И тут же на него ответим:

- Может. И сведения, полученные от сумасшедшего, могут нести более достоверную информацию, нежели полученные от так называемых здоровых людей...

- Что-то, месье Пуаро, вы путано стали объясняться, - недовольно зашевелились серые клеточки. - Мы опасаемся, что влечение к этой женщине неблагоприятно влияет на вас... Лучше бы обратили свое мужское внимание на старшую медсестру Катрин Вюрмсер…

- Катрин Вюрмсер, Катрин Вюрмсер… повторил Пуаро, решив не уразумевать последнюю фразу своих маленьких серых клеточек. - Эти письма выбивают меня из колеи...

Письма лежали на столе доказательством умопомешательства всего на свете. Пуаро, никак не решавшийся вскрыть конверт, адресованный ему, потянул время, вспоминая Наполеона Бонапарта, сумасшедшего.

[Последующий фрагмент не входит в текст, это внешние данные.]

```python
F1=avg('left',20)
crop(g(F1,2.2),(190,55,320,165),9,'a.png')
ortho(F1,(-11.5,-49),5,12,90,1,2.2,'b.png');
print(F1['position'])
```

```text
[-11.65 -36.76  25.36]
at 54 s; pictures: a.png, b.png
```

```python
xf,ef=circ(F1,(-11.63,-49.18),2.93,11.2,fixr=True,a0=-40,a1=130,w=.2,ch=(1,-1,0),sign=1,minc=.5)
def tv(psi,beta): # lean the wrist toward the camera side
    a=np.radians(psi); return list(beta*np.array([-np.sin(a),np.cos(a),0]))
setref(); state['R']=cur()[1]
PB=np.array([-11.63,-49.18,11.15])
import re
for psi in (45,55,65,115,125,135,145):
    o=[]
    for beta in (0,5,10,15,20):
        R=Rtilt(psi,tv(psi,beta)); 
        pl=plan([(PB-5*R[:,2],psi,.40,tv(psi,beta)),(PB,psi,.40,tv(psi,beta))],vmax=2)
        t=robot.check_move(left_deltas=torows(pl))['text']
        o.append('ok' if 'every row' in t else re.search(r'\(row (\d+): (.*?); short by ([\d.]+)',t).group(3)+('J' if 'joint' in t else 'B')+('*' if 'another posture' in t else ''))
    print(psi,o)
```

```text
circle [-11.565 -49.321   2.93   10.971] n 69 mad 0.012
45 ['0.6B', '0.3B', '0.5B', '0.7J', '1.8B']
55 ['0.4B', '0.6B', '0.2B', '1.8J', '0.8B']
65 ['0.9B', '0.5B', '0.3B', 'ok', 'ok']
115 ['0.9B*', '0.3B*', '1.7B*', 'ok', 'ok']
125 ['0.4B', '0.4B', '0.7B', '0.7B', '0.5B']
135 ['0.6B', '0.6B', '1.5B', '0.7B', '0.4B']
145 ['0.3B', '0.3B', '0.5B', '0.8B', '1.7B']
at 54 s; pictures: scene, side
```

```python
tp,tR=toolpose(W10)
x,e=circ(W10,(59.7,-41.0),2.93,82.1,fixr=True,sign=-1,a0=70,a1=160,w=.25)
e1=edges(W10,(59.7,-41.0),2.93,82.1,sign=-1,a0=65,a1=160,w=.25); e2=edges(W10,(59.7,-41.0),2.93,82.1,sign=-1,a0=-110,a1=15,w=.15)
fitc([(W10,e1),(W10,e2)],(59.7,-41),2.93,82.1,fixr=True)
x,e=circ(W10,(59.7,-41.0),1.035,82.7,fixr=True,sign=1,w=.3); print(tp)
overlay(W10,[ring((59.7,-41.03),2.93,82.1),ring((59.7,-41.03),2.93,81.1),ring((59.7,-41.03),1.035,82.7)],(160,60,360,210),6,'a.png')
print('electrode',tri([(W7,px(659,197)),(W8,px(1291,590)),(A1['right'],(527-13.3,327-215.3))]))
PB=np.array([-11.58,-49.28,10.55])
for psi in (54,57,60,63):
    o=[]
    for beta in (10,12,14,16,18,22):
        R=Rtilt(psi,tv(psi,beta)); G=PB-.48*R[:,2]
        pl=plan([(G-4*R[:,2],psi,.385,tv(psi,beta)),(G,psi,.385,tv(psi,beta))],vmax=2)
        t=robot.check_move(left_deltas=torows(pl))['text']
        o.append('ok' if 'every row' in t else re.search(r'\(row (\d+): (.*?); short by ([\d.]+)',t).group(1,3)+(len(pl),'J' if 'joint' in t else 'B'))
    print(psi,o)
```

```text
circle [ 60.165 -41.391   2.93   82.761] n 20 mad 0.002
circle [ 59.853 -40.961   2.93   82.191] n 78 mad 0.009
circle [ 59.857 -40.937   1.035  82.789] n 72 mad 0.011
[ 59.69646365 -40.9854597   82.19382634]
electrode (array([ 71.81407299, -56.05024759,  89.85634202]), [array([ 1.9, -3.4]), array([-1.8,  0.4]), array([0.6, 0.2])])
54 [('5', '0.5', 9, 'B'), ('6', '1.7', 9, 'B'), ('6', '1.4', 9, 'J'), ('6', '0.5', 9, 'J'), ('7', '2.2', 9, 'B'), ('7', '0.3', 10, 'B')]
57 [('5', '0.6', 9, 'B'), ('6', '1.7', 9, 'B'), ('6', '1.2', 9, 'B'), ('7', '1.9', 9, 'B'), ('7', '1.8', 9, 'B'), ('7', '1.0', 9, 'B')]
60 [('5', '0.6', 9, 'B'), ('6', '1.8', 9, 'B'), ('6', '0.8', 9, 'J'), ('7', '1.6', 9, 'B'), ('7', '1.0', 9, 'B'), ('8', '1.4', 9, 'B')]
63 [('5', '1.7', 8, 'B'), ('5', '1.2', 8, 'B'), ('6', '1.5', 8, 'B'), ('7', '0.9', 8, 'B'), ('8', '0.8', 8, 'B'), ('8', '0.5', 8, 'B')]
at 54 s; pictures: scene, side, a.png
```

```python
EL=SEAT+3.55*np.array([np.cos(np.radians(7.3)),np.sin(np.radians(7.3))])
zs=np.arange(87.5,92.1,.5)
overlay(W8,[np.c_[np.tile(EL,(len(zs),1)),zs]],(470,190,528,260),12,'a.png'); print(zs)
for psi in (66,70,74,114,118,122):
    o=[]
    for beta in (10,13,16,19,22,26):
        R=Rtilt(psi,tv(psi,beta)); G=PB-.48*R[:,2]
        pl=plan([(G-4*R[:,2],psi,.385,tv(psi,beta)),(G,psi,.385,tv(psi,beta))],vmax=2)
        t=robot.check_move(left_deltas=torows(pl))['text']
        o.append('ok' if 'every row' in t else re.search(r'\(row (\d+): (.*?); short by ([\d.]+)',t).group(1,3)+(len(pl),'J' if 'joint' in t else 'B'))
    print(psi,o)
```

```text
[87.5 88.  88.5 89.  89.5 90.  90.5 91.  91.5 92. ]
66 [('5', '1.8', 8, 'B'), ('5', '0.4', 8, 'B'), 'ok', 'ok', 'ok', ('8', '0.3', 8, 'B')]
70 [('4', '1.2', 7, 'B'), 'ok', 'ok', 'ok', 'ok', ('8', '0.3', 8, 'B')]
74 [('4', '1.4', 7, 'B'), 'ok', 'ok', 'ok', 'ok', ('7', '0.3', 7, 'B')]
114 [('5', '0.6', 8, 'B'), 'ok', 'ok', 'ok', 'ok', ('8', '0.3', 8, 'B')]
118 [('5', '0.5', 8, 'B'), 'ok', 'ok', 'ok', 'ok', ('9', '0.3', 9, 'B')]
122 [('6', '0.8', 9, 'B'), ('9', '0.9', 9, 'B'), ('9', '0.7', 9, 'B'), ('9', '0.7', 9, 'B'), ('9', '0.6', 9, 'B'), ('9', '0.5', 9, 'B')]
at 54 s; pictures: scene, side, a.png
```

В обеденном зале император сидел за соседним столиком. Нормальный, здоровый мужчина, невзирая на сумасшедшее содержание мышьяка в мышечных тканях, он прилично играл в шахматы, интересовался современными системами артиллерийского вооружения и болел за футбольный клуб «Аяччо» из города Аяччо, в котором родился. Ну, правда, частенько принимался ходить (по гостиной, столовой, лесу, процедурной) взад-вперед, заложив руки за спину и бубня себе под нос: «Когда же подойдет Груши, когда?! Когда же подойдет, Груши, когда?!». Или в хорошую погоду забирался на башню и с нее высматривал из-под руки свои полки, в 1815-ом году аккурат перед сражением подозрительно резво погнавшиеся за наголову разбитыми пруссаками в противоположную от Ватерлоо сторону. Пуаро жалел выдающегося императора-полководца: мелкотравчатые обитатели «Эльсинора» не упускали случая посмеяться над ним, трижды побежденным. Капитан Гастингс однажды горько высказался по этому поводу: «Рядом с величием велико и ничтожество».

- «Мистеру Шерлоку Холмсу»... - наконец, посмотрел Пуаро на конверт, лежавший первым в стопке. - Мегре написал ему первому... Что ж, может быть, это и справедливо... Шерлок в нашей плеяде первый. «Мистеру Эркюлю Пуаро» - прочитал, отправив конверт, адресованный великому английскому сыщику в нижнюю позицию. - Кажется, это мне.